My name is Lonnie Pitts. Folks here consider me the keeper of our stories.

Lonnie is the keeper of his people’s stories. Though his community has a rich history, he worries Tamina’s future is in jeopardy.

Lonnie is the keeper of his people’s stories. Though his community has a rich history, he worries Tamina’s future is in jeopardy.

In the 1950s, Tamina was beautiful. There were no towns around us but Rayford and Conroe. It seemed like the land went on and on. In the summertime, I spent most of my time hunting and fishing—deer, coon, rabbit, squirrel. Years later, when the cities were being built around us, the builders would truck in all their trash from the work sites and dump them into our ponds, polluting them so bad all the fish died. We couldn’t get anyone to stop them. 

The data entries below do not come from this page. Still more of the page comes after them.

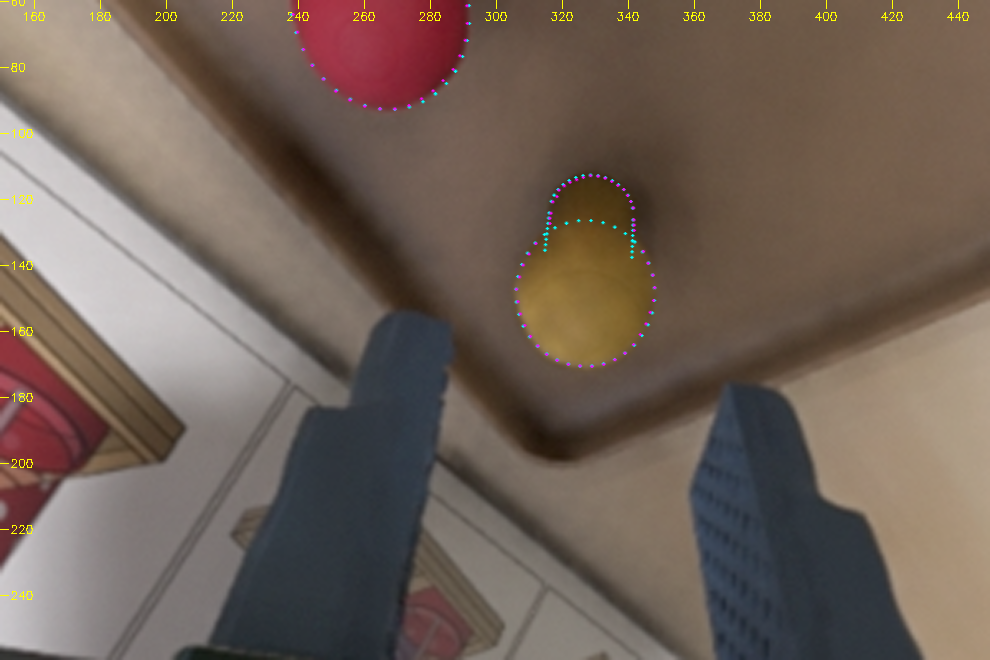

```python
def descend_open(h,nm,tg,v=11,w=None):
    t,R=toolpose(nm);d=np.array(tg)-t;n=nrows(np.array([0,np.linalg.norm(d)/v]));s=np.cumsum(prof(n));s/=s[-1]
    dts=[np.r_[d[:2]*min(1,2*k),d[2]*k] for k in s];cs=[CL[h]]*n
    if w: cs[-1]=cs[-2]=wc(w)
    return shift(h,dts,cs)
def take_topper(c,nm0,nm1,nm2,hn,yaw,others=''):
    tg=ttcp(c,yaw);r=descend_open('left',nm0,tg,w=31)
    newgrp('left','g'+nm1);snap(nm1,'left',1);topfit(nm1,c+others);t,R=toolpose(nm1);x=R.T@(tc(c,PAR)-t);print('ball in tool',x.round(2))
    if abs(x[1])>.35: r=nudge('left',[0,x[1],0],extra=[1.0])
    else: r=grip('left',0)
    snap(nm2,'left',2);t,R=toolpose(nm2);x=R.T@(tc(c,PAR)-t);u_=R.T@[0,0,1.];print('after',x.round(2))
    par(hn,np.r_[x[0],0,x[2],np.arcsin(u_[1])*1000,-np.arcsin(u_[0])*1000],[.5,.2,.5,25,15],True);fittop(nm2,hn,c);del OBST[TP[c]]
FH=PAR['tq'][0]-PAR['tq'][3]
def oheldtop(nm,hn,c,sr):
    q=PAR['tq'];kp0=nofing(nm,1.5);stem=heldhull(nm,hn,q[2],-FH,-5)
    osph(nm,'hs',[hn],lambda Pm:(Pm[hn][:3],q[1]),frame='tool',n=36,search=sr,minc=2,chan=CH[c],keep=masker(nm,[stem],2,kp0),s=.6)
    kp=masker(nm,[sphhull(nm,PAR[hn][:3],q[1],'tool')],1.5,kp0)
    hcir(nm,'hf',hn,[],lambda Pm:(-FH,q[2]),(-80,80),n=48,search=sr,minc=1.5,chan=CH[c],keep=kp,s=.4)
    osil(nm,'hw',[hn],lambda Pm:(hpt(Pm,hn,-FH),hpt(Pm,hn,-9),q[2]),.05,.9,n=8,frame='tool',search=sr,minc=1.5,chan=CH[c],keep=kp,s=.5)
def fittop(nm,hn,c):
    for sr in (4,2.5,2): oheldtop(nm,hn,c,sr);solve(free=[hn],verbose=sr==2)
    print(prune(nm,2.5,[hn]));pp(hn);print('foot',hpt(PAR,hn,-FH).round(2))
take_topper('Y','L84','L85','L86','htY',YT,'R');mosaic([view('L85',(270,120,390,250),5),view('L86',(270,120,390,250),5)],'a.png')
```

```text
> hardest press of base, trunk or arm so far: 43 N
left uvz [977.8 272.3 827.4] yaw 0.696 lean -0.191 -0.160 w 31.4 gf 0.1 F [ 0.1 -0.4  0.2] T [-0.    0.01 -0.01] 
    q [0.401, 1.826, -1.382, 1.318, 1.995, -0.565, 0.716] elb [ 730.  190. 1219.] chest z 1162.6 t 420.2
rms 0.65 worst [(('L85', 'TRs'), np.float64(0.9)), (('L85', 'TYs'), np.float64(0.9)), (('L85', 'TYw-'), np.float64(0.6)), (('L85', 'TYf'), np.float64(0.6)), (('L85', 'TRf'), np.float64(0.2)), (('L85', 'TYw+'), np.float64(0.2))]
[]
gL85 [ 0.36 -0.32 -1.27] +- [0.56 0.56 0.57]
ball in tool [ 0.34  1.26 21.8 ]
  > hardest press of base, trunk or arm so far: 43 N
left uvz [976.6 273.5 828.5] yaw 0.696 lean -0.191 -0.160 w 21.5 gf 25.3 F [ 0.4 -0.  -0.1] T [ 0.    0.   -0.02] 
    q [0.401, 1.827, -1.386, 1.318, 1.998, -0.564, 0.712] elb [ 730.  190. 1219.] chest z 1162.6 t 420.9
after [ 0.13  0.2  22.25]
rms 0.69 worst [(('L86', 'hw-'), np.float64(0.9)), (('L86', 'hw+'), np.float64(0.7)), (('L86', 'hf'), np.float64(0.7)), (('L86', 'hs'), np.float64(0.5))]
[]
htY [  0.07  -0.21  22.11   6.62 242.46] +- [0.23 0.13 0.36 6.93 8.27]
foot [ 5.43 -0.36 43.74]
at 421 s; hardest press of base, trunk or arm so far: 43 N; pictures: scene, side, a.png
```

The Taylors and the Piersons were the first two families to settle in Tamina back in 1871. That’s when the Houston & Great Northern Railroad finished building the tracks from Houston through Montgomery County. My dad told me freed slaves came here from all over—Maryland, Louisiana, Alabama, the Carolinas, and around Texas because of the lumber work they could find. Farming brought people here too. Land could be bought for fifty cents an acre back then. 

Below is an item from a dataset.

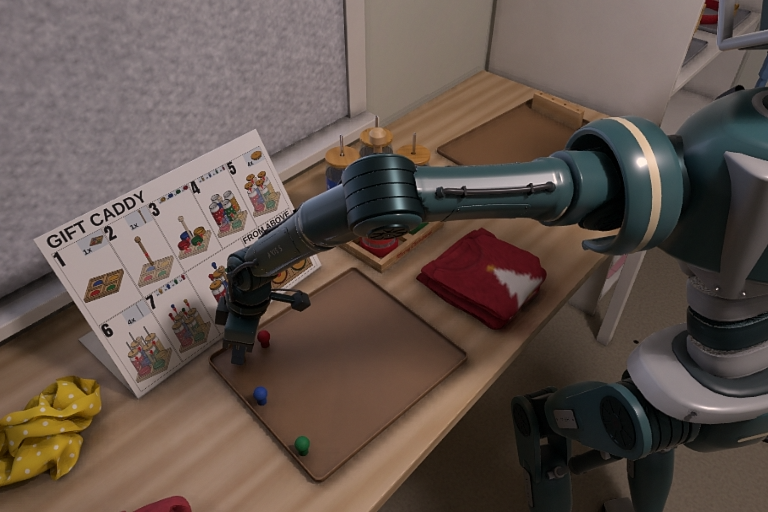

When the Grogan Cochran Lumber Company came in and bought some 3,000 acres for their sawmill back in 1917, that’s when Tamina began to shrink in size. Shenandoah then bought a bunch of my uncle’s farmland. When he got old, I guess it was too hard to keep it up. I remember he plowed every bit of that land with one horse. And Oak Ridge High School was built on Miss Evan’s hog farm. 

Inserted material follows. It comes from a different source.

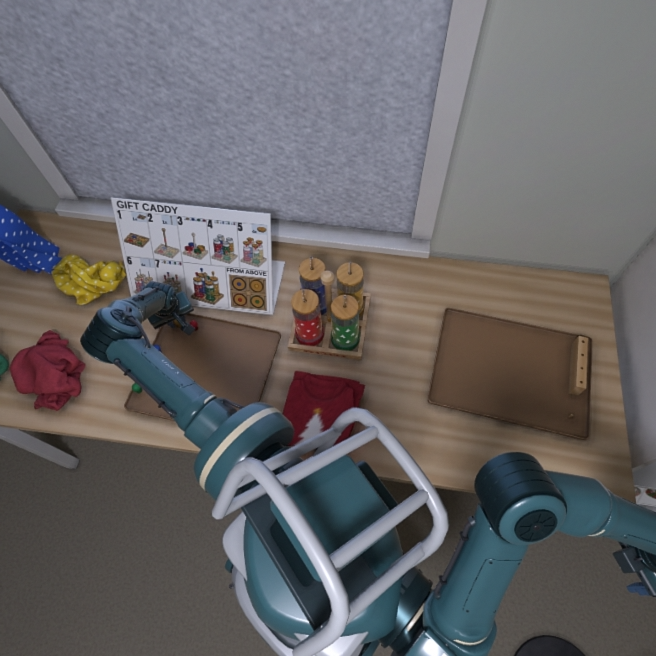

Change is slow, because people here can’t seem to get together on one subject. If they could, then they’d be able to accomplish something. The main problem right now is the lack of a sewage system. It’s a big problem. See, right now, a lot is burdening us down. We’re worried Tamina won’t be here another ten years. We worry that if Shenandoah or another town close by puts our utilities in, they’ll have a reason to annex Tamina and can probably tax the residents of Tamina out. We’re about to lose the property from Home Depot to the track. I hear Shenandoah has bought more land to put in a hotel. Tamina’s looking to lose that whole parcel of land. That’s why we’re scared. If they take this from us, where are we going to live?